A lot of focus has been on the front-end code, because that’s the code that we can inspect, and it’s the code that lots of amateur web programmers are familiar with, so everyone’s got an opinion. And sure, it’s horribly written in many places. But in systems like this the problems that keep you up at night are almost always in the back-end integration.

The root problem was horrific management. The end result is a system built incorrectly and shipped without doing the kind of testing that sound engineering practices call for. These aren’t ‘mistakes’, they are the result of gross negligence, ignorance, and the violation of engineering best practices at just about every step of the way. . . .

“No way would Apple, Amazon, UPS, FedEx outsource their computer systems and software development, or their IT operations, to anyone else.”

You have to be kidding. How do you think SAP makes a living? Or Oracle? Or PeopleSoft? Or IBM, which has become little more than an IT service provider to other companies?

Everyone outsources large portions of their IT, and they should. It’s called specialization and division of labor. If FedEx’s core competence is not in IT, they should outsource their IT to people who know what they are doing.

In fact, the failure of Obamacare’s web portal can be more reasonably blamed on the government’s unwillingness to outsource the key piece of the project – the integration lead.
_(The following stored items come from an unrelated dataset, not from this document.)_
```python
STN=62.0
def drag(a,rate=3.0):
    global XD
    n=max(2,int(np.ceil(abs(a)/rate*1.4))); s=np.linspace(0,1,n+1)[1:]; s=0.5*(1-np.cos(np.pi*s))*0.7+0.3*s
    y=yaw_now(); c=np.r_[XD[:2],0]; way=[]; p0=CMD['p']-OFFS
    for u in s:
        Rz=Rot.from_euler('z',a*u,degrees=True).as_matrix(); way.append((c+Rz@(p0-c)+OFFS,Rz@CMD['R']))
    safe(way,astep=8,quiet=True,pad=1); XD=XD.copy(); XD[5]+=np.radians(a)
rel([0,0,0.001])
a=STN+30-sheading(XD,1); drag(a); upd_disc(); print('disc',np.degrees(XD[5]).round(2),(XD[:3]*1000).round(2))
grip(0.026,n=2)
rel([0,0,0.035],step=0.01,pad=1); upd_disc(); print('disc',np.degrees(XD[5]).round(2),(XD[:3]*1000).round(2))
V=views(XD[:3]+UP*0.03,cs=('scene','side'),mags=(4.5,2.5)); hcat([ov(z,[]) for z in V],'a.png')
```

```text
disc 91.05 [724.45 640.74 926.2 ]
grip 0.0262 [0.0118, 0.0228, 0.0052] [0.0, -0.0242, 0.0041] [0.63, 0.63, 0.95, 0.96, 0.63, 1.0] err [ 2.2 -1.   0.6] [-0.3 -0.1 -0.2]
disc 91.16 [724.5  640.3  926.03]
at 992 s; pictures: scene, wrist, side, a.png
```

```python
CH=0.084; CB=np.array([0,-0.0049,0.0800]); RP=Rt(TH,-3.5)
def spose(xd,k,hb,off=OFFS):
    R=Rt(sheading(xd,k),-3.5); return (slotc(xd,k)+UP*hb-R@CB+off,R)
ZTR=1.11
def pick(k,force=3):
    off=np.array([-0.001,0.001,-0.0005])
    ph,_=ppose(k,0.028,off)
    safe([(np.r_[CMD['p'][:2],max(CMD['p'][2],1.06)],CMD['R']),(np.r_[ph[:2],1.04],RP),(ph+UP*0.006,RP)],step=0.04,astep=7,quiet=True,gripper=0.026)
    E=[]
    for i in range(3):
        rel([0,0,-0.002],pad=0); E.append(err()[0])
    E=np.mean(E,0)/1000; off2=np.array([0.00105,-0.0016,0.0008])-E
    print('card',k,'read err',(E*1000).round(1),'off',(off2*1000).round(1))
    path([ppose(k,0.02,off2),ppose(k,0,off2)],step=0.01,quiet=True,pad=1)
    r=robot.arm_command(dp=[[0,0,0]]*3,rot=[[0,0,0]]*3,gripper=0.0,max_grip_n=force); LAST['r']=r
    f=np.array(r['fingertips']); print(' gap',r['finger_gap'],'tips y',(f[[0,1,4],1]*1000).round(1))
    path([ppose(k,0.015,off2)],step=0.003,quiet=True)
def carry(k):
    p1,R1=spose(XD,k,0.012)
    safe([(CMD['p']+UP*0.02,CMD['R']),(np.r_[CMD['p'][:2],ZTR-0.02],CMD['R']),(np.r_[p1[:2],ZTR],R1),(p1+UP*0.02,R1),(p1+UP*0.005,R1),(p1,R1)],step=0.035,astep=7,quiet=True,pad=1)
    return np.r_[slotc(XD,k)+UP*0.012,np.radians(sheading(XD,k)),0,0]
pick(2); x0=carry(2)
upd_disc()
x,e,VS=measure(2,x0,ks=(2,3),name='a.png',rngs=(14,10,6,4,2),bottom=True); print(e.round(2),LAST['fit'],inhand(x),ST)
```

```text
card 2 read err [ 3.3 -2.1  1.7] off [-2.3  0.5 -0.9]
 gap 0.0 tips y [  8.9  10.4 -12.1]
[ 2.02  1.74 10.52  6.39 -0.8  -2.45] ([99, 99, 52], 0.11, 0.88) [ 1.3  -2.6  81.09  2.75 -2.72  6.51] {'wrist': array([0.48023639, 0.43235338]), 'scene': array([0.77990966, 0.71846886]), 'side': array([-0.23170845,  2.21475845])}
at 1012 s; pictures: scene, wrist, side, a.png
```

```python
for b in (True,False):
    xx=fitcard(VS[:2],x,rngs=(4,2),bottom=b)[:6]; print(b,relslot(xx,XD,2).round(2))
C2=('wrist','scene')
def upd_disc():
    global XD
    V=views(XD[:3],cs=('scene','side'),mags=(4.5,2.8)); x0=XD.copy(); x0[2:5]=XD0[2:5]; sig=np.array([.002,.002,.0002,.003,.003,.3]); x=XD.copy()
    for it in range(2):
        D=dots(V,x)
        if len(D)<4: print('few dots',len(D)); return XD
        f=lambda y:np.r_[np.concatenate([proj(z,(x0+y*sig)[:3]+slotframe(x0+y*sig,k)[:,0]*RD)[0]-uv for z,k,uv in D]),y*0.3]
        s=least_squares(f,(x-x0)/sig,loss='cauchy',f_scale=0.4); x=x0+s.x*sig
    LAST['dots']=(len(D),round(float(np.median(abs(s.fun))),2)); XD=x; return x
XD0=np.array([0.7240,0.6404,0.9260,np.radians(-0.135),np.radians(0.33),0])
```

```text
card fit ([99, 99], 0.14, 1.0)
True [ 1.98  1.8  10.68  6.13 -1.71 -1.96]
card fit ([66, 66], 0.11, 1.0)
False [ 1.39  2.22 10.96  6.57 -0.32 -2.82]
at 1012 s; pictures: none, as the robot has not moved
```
Rather than hiring an outside integration lead and giving them responsibility for delivering on time, for some inexplicable reason the administration decided to make the Center for Medicare and Medicaid services the integration lead for a massive IT project despite the fact that CMS has no experience managing large IT projects.

Failure isn’t rare for government IT projects – it’s the norm. Over 90% of them fail to deliver on time and on budget. But more frighteningly, over 40% of them fail absolutely and are never delivered. This is because the core requirements for a successful project – solid up-front analysis and requirements, tight control over requirements changes, and clear coordination of responsibility with accountability, are all things that government tends to be very poor at,

The mystery is why we keep letting them try.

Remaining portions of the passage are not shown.